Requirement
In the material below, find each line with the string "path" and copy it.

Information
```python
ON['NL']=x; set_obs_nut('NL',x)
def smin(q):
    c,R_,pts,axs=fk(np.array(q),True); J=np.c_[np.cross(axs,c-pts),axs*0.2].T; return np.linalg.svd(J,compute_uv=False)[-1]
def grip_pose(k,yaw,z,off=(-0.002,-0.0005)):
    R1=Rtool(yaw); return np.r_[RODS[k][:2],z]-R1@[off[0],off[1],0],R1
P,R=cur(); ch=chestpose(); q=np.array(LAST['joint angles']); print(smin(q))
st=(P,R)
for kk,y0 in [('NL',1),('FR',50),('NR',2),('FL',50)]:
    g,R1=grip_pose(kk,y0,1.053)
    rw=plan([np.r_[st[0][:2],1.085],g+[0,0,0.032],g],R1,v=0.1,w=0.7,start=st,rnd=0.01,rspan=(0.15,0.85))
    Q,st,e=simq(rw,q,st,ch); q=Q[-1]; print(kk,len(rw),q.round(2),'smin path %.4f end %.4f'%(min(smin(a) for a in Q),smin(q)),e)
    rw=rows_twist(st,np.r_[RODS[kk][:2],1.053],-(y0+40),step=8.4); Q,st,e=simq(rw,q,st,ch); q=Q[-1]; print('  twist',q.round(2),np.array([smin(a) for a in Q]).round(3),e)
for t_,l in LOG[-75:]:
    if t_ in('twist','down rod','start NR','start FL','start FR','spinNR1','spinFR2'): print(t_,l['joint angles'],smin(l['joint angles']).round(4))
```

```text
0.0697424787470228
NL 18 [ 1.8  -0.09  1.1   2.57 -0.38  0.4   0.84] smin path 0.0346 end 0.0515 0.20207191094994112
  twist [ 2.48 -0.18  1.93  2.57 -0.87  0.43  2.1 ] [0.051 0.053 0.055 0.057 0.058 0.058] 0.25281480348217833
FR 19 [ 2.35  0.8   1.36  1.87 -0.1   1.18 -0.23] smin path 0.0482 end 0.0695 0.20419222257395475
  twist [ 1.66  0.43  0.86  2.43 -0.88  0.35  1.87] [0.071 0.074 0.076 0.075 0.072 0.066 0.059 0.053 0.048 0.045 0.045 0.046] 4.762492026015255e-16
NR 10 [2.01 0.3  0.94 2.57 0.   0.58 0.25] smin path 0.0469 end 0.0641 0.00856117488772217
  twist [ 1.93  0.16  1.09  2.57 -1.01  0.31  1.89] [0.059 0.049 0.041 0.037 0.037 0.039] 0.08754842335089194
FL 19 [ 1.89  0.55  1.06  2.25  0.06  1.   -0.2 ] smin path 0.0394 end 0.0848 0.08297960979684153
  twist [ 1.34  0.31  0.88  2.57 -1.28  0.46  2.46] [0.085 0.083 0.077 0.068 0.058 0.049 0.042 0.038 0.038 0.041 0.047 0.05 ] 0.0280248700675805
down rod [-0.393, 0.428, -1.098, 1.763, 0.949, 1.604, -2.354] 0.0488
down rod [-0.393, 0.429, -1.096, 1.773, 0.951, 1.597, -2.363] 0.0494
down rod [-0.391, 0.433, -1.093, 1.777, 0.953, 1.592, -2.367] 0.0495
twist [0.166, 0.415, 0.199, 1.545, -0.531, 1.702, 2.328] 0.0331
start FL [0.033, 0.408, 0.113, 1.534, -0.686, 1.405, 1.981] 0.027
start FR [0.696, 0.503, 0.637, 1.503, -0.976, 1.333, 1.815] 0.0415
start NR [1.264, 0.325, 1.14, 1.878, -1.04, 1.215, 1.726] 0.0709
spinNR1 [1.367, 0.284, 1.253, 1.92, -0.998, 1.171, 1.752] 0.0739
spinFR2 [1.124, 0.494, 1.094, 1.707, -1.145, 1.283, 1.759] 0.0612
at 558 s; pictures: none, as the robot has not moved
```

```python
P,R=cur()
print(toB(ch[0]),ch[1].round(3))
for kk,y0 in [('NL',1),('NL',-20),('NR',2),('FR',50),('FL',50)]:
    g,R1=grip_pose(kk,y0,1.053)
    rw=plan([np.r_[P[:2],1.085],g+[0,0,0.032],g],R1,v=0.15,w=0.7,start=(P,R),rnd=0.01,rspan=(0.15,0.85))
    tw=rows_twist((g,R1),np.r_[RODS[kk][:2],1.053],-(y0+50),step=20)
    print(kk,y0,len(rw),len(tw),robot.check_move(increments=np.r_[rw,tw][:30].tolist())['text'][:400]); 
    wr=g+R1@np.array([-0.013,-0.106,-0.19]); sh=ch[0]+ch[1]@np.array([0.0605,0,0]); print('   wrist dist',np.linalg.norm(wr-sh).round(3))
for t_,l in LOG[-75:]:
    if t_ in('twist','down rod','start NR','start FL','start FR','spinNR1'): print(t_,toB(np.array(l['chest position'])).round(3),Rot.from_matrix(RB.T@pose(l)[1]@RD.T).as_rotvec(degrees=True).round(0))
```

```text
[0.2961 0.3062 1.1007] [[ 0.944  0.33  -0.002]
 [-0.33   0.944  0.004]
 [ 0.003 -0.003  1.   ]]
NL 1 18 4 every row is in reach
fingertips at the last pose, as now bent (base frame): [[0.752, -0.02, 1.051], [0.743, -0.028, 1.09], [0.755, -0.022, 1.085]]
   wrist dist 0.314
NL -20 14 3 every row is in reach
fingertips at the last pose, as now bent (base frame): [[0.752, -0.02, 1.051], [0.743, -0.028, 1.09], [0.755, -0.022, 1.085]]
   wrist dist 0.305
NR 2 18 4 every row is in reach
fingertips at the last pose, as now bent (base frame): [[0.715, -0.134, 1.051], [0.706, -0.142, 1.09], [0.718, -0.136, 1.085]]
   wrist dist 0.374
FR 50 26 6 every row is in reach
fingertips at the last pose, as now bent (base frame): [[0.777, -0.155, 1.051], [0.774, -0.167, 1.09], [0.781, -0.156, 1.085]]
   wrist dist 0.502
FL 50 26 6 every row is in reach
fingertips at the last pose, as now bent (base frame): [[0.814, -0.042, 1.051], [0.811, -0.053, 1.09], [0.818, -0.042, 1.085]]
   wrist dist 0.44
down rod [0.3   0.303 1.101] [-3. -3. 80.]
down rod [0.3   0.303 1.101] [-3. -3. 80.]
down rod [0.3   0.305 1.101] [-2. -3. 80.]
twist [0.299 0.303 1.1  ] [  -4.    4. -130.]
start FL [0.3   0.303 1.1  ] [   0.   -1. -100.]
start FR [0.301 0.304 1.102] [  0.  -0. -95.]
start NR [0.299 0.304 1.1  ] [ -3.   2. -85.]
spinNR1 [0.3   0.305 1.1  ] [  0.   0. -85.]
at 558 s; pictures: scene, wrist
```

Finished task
    Q,st,e=simq(rw,q,st,ch); q=Q[-1]; print(kk,len(rw),q.round(2),'smin path %.4f end %.4f'%(min(smin(a) for a in Q),smin(q)),e)
NL 18 [ 1.8  -0.09  1.1   2.57 -0.38  0.4   0.84] smin path 0.0346 end 0.0515 0.20207191094994112
FR 19 [ 2.35  0.8   1.36  1.87 -0.1   1.18 -0.23] smin path 0.0482 end 0.0695 0.20419222257395475
NR 10 [2.01 0.3  0.94 2.57 0.   0.58 0.25] smin path 0.0469 end 0.0641 0.00856117488772217
FL 19 [ 1.89  0.55  1.06  2.25  0.06  1.   -0.2 ] smin path 0.0394 end 0.0848 0.08297960979684153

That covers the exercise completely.